Please note that you are required to wear a mask when you come into the office to get your allergy shots/ biologic injections.
We also encourage you to wear gloves if you have or carry hand sanitizer so you can clean the hands right after you touch door knobs etc.
Please call ahead – ideally 15 minutes before your arrival for an allergy injection. That will allow us to check you in and prepare your allergy injection.
If there are more than 4 people waiting, we will notify you of a possible wait time.
For those where there is a possible wait – please call from your car when you arrive, and we will tell you if it is a good time to come in.
At this time, we still encourage you to wait in your car after the shot for 30 minutes and return into the office for check out or any possible reaction. The pollen counts are high and there is higher risk for allergy shot reactions in spring.

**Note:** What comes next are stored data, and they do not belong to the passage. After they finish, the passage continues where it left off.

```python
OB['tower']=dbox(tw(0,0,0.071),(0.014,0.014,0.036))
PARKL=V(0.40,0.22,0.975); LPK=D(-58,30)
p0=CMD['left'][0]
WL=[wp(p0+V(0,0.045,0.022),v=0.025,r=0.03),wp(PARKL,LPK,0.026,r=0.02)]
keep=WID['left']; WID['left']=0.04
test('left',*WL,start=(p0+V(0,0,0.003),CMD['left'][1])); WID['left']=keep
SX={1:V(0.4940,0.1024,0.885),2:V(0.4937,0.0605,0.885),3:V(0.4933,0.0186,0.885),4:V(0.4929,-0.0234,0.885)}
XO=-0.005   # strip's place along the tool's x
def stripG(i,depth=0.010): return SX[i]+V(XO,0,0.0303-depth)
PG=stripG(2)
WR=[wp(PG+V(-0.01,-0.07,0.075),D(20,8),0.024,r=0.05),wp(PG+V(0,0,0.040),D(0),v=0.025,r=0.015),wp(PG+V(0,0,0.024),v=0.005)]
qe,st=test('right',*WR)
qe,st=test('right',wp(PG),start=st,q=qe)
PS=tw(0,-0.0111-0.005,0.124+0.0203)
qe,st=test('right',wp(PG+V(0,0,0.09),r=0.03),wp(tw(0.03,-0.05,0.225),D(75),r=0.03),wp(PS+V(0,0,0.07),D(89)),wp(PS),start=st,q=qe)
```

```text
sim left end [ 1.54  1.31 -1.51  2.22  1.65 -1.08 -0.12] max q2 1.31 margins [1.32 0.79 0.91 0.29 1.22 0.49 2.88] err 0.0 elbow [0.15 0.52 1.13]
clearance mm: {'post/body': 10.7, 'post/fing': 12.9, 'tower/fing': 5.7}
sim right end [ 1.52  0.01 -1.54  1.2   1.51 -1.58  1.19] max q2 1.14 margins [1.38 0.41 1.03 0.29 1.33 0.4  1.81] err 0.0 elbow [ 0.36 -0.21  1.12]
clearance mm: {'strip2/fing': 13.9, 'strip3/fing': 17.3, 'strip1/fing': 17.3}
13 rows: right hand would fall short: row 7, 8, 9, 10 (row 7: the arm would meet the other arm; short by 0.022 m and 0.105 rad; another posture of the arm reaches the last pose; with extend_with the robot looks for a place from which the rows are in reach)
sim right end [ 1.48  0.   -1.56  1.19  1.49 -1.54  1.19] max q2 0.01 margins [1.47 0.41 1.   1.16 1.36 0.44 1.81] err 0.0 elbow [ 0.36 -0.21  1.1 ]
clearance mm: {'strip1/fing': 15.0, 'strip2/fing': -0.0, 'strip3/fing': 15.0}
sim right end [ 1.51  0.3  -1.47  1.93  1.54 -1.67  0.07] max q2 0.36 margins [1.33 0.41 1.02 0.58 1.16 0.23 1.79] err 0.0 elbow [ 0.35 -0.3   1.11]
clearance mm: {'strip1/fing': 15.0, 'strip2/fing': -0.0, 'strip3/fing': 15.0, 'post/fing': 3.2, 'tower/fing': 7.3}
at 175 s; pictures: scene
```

Criteria to receive allergy shots-
1.Like always, it’s extremely important to receive your allergy shots only when you are feeling fully well
2. Not have had fever, body aches, fatigue, cough, shortness of breath, cold like symptoms, colored drainage,
3. Your allergy symptoms and asthma are under control
4. You should have taken an oral antihistamine at least 2 hours before coming in for allergy shot.
5. Not been exposed to someone under investigation or diagnosed with Corona virus within the past 2 weeks.
Thank you for your cooperation, stay safe!